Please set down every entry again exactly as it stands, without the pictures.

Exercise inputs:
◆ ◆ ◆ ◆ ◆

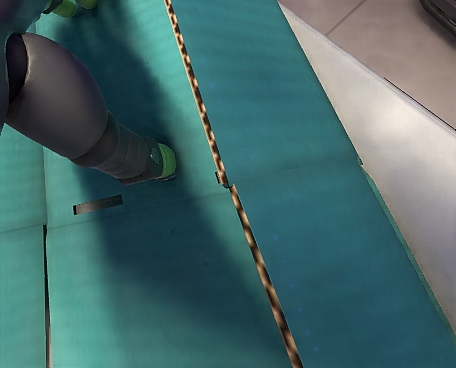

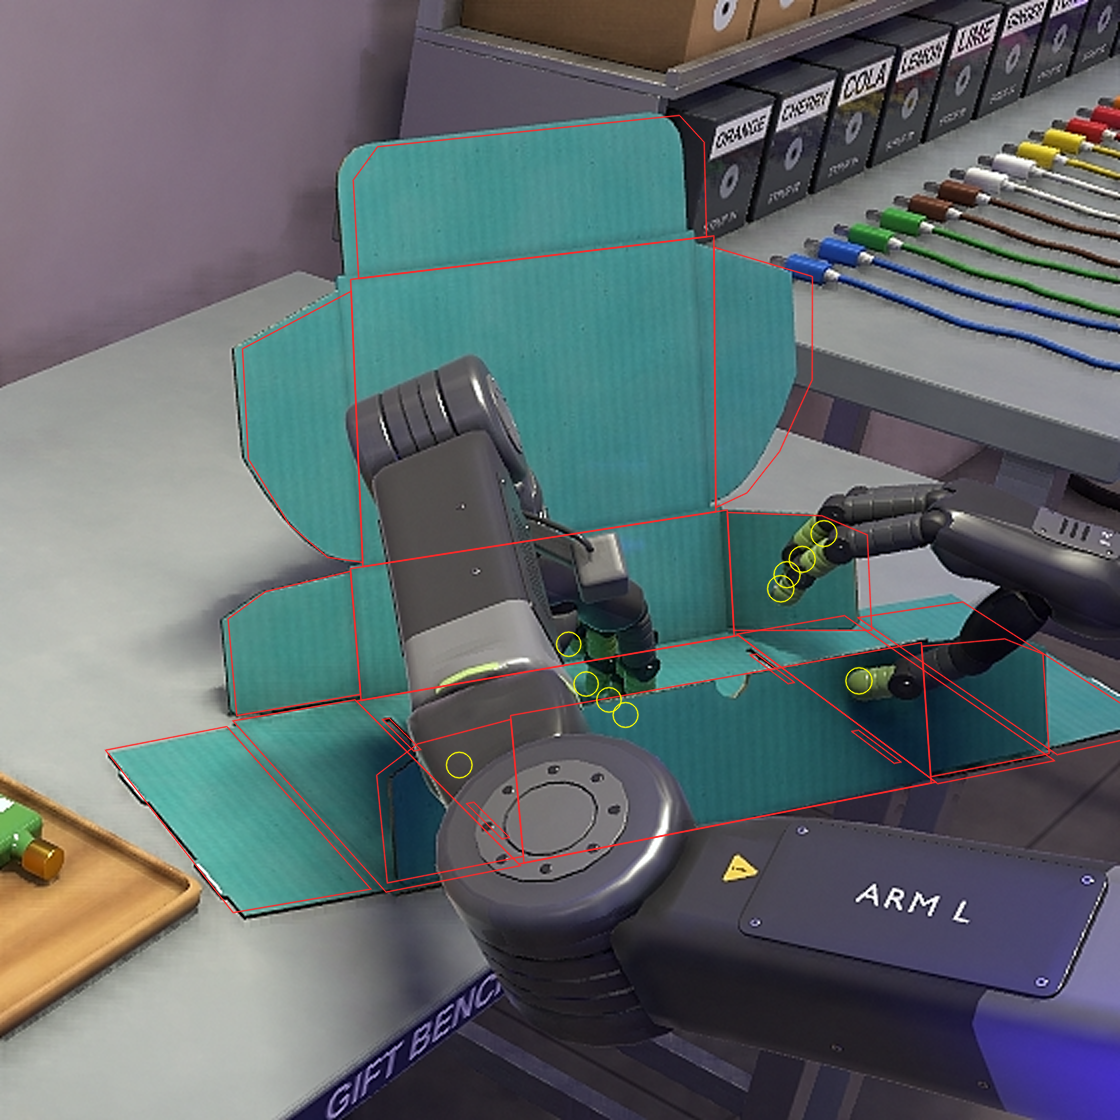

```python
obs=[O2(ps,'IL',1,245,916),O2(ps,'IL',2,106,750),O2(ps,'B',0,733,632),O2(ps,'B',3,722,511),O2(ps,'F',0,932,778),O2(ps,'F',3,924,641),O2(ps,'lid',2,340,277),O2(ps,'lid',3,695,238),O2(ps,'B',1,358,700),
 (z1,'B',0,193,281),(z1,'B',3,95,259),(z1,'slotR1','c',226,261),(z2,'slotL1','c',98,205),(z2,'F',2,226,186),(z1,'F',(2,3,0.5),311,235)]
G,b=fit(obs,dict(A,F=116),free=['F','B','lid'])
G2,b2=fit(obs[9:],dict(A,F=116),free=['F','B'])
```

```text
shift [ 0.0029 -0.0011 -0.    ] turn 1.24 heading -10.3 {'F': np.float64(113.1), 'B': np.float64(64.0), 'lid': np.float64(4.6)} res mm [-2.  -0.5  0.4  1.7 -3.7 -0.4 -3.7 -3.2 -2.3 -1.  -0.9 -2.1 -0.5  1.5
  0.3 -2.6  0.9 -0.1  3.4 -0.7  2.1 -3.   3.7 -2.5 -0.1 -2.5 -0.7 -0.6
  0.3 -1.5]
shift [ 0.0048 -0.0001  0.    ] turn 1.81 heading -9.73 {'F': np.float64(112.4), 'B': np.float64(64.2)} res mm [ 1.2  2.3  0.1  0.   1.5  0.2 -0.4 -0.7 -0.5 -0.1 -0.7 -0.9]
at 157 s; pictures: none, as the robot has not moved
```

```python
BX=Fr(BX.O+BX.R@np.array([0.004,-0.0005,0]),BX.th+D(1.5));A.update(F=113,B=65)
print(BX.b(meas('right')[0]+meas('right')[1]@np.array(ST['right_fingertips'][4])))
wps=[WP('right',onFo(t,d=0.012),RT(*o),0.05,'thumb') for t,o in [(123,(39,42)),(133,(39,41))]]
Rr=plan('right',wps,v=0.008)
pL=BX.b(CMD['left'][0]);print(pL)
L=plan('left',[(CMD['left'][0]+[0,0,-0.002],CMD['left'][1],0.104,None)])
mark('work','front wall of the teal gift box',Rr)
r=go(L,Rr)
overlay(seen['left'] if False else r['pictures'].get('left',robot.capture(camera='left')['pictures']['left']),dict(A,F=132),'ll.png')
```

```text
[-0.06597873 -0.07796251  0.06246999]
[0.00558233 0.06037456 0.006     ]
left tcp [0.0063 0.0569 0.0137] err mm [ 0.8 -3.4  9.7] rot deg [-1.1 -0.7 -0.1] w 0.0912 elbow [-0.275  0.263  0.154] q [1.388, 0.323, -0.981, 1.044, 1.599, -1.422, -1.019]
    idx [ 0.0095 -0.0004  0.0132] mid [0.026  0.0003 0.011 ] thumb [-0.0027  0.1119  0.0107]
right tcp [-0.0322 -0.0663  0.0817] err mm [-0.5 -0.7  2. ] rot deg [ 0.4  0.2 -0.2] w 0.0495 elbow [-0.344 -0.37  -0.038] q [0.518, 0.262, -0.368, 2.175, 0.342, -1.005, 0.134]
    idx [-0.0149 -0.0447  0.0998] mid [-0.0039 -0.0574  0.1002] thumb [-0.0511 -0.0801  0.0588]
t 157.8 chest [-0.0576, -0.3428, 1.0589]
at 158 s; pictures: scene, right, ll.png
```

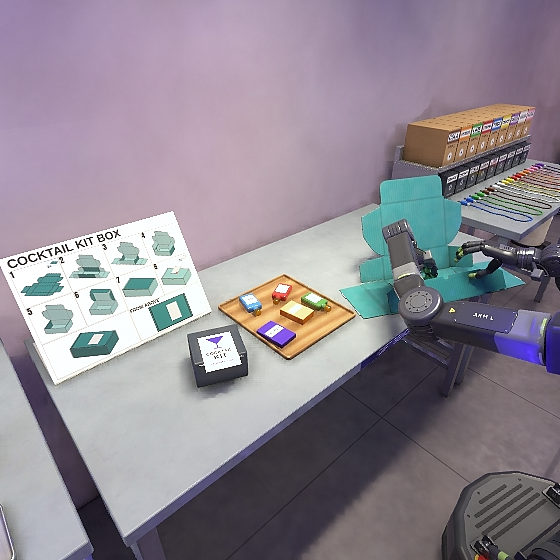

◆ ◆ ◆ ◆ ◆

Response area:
```python
obs=[O2(ps,'IL',1,245,916),O2(ps,'IL',2,106,750),O2(ps,'B',0,733,632),O2(ps,'B',3,722,511),O2(ps,'F',0,932,778),O2(ps,'F',3,924,641),O2(ps,'lid',2,340,277),O2(ps,'lid',3,695,238),O2(ps,'B',1,358,700),
 (z1,'B',0,193,281),(z1,'B',3,95,259),(z1,'slotR1','c',226,261),(z2,'slotL1','c',98,205),(z2,'F',2,226,186),(z1,'F',(2,3,0.5),311,235)]
G,b=fit(obs,dict(A,F=116),free=['F','B','lid'])
G2,b2=fit(obs[9:],dict(A,F=116),free=['F','B'])
```

```text
shift [ 0.0029 -0.0011 -0.    ] turn 1.24 heading -10.3 {'F': np.float64(113.1), 'B': np.float64(64.0), 'lid': np.float64(4.6)} res mm [-2.  -0.5  0.4  1.7 -3.7 -0.4 -3.7 -3.2 -2.3 -1.  -0.9 -2.1 -0.5  1.5
  0.3 -2.6  0.9 -0.1  3.4 -0.7  2.1 -3.   3.7 -2.5 -0.1 -2.5 -0.7 -0.6
  0.3 -1.5]
shift [ 0.0048 -0.0001  0.    ] turn 1.81 heading -9.73 {'F': np.float64(112.4), 'B': np.float64(64.2)} res mm [ 1.2  2.3  0.1  0.   1.5  0.2 -0.4 -0.7 -0.5 -0.1 -0.7 -0.9]
at 157 s; pictures: none, as the robot has not moved
```

```python
BX=Fr(BX.O+BX.R@np.array([0.004,-0.0005,0]),BX.th+D(1.5));A.update(F=113,B=65)
print(BX.b(meas('right')[0]+meas('right')[1]@np.array(ST['right_fingertips'][4])))
wps=[WP('right',onFo(t,d=0.012),RT(*o),0.05,'thumb') for t,o in [(123,(39,42)),(133,(39,41))]]
Rr=plan('right',wps,v=0.008)
pL=BX.b(CMD['left'][0]);print(pL)
L=plan('left',[(CMD['left'][0]+[0,0,-0.002],CMD['left'][1],0.104,None)])
mark('work','front wall of the teal gift box',Rr)
r=go(L,Rr)
overlay(seen['left'] if False else r['pictures'].get('left',robot.capture(camera='left')['pictures']['left']),dict(A,F=132),'ll.png')
```

```text
[-0.06597873 -0.07796251  0.06246999]
[0.00558233 0.06037456 0.006     ]
left tcp [0.0063 0.0569 0.0137] err mm [ 0.8 -3.4  9.7] rot deg [-1.1 -0.7 -0.1] w 0.0912 elbow [-0.275  0.263  0.154] q [1.388, 0.323, -0.981, 1.044, 1.599, -1.422, -1.019]
    idx [ 0.0095 -0.0004  0.0132] mid [0.026  0.0003 0.011 ] thumb [-0.0027  0.1119  0.0107]
right tcp [-0.0322 -0.0663  0.0817] err mm [-0.5 -0.7  2. ] rot deg [ 0.4  0.2 -0.2] w 0.0495 elbow [-0.344 -0.37  -0.038] q [0.518, 0.262, -0.368, 2.175, 0.342, -1.005, 0.134]
    idx [-0.0149 -0.0447  0.0998] mid [-0.0039 -0.0574  0.1002] thumb [-0.0511 -0.0801  0.0588]
t 157.8 chest [-0.0576, -0.3428, 1.0589]
at 158 s; pictures: scene, right, ll.png
```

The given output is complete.